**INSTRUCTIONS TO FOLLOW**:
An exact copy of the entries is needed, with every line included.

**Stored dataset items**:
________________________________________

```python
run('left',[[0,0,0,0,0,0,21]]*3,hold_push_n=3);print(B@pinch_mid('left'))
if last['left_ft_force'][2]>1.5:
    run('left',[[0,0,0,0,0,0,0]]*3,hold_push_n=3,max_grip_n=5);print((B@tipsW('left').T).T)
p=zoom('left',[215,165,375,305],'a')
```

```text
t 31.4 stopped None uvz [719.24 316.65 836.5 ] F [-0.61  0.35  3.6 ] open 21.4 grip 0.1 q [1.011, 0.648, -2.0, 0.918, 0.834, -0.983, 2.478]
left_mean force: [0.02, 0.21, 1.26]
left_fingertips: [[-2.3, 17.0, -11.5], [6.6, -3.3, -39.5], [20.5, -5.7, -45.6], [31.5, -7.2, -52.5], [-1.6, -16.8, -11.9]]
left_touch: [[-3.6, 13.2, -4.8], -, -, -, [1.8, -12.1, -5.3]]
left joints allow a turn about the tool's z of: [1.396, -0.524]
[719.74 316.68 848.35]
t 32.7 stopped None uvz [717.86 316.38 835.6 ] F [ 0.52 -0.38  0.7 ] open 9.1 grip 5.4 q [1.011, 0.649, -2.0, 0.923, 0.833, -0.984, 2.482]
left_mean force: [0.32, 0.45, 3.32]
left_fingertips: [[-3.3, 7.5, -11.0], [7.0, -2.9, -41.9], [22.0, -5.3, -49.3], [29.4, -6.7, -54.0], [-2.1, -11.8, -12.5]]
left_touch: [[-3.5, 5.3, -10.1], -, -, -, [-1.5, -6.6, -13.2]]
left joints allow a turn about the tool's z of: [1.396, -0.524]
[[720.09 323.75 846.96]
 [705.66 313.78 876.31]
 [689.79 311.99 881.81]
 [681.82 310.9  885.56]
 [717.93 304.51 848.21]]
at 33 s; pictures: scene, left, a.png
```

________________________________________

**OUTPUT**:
```python
run('left',[[0,0,0,0,0,0,21]]*3,hold_push_n=3);print(B@pinch_mid('left'))
if last['left_ft_force'][2]>1.5:
    run('left',[[0,0,0,0,0,0,0]]*3,hold_push_n=3,max_grip_n=5);print((B@tipsW('left').T).T)
p=zoom('left',[215,165,375,305],'a')
```

```text
t 31.4 stopped None uvz [719.24 316.65 836.5 ] F [-0.61  0.35  3.6 ] open 21.4 grip 0.1 q [1.011, 0.648, -2.0, 0.918, 0.834, -0.983, 2.478]
left_mean force: [0.02, 0.21, 1.26]
left_fingertips: [[-2.3, 17.0, -11.5], [6.6, -3.3, -39.5], [20.5, -5.7, -45.6], [31.5, -7.2, -52.5], [-1.6, -16.8, -11.9]]
left_touch: [[-3.6, 13.2, -4.8], -, -, -, [1.8, -12.1, -5.3]]
left joints allow a turn about the tool's z of: [1.396, -0.524]
[719.74 316.68 848.35]
t 32.7 stopped None uvz [717.86 316.38 835.6 ] F [ 0.52 -0.38  0.7 ] open 9.1 grip 5.4 q [1.011, 0.649, -2.0, 0.923, 0.833, -0.984, 2.482]
left_mean force: [0.32, 0.45, 3.32]
left_fingertips: [[-3.3, 7.5, -11.0], [7.0, -2.9, -41.9], [22.0, -5.3, -49.3], [29.4, -6.7, -54.0], [-2.1, -11.8, -12.5]]
left_touch: [[-3.5, 5.3, -10.1], -, -, -, [-1.5, -6.6, -13.2]]
left joints allow a turn about the tool's z of: [1.396, -0.524]
[[720.09 323.75 846.96]
 [705.66 313.78 876.31]
 [689.79 311.99 881.81]
 [681.82 310.9  885.56]
 [717.93 304.51 848.21]]
at 33 s; pictures: scene, left, a.png
```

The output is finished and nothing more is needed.